El valor social y legal de la tierra en territorio mexicano
Para millones de familias, los bienes raíces y las parcelas significan mucho más que un simple activo financiero; representan el fruto del esfuerzo acumulado durante décadas y constituyen la herencia principal para las siguientes generaciones. Pese a esta relevancia, una gran cantidad de predios en todo el territorio nacional operan bajo alguna condición de irregularidad legal, lo cual incrementa notablemente la vulnerabilidad ante litigios, estafas y apropiaciones ilegales.
Este fenómeno arrastra raíces históricas profundas vinculadas a la evolución de la tenencia de la tierra tras la promulgación de la Carta Magna de 1917 y los subsecuentes procesos de reparto agrario. Con el paso de los años, diversas reformas y legislaciones intentaron dar orden a la propiedad social mediante instituciones y programas específicos orientados a certificar derechos y otorgar títulos de propiedad tanto en zonas ejidales como en áreas urbanas.
Riesgos actuales y vulnerabilidad jurídica
A pesar de los avances históricos en materia de titulación, el acelerado crecimiento demográfico y la expansión urbana propiciaron la aparición de asentamientos informales. Organismos gubernamentales especializados han asumido la tarea de incorporar estas zonas a la legalidad; sin embargo, los fraudes inmobiliarios y los despojos continúan afectando a distintas entidades, incluida la capital del país.
Las redes de estafa suelen aprovecharse de inmuebles abandonados, sucesiones que nunca se concluyeron formalmente, títulos antiguos sin inscripción oficial o expedientes con deficiencias técnicas. Ante este panorama, el Registro Público de la Propiedad se alza como una salvaguarda indispensable.
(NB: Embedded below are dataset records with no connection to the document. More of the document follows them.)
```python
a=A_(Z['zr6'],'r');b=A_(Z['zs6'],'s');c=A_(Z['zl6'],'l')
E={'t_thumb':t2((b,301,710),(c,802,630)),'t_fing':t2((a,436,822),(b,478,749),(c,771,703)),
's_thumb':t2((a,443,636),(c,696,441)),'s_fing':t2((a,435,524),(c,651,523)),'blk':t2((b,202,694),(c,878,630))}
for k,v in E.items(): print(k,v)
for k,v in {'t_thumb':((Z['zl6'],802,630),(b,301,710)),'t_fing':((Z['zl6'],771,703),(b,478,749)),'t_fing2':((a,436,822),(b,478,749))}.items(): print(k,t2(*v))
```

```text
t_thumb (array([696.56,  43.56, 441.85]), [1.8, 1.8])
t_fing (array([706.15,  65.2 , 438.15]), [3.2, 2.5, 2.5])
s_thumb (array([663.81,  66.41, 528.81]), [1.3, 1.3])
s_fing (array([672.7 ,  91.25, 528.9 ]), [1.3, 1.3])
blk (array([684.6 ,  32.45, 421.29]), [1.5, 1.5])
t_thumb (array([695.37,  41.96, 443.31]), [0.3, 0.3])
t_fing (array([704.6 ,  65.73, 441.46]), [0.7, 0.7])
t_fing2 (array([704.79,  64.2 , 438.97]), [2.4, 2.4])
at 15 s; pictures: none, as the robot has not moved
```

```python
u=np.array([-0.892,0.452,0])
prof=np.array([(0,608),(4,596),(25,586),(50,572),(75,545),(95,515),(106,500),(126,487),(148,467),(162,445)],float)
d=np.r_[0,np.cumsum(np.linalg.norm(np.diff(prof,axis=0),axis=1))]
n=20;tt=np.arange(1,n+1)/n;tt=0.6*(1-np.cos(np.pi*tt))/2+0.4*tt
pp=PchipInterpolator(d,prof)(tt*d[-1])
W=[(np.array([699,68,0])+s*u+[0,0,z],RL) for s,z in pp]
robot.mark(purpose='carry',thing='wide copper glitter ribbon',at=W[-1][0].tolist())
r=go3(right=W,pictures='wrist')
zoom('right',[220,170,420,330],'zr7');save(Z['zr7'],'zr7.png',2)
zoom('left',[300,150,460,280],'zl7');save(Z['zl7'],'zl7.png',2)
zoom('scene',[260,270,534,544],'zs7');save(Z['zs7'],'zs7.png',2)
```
Contar con un documento de posesión no basta por sí solo; es imperativo indagar en los antecedentes registrales para confirmar la identidad del legítimo titular y descartar la existencia de gravámenes o embargos vigentes.
El reto de las sucesiones familiares y la prevención
Una de las problemáticas más recurrentes se manifiesta tras el deceso del propietario original. Cuando existe un testamento de por medio, el proceso sigue los cauces de una sucesión testamentaria, mientras que la ausencia del mismo obliga a tramitar una sucesión intestamentaria. No obstante, postergar estos trámites durante años suele transformar una diligencia manejable en un conflicto intergeneracional sumamente enredado.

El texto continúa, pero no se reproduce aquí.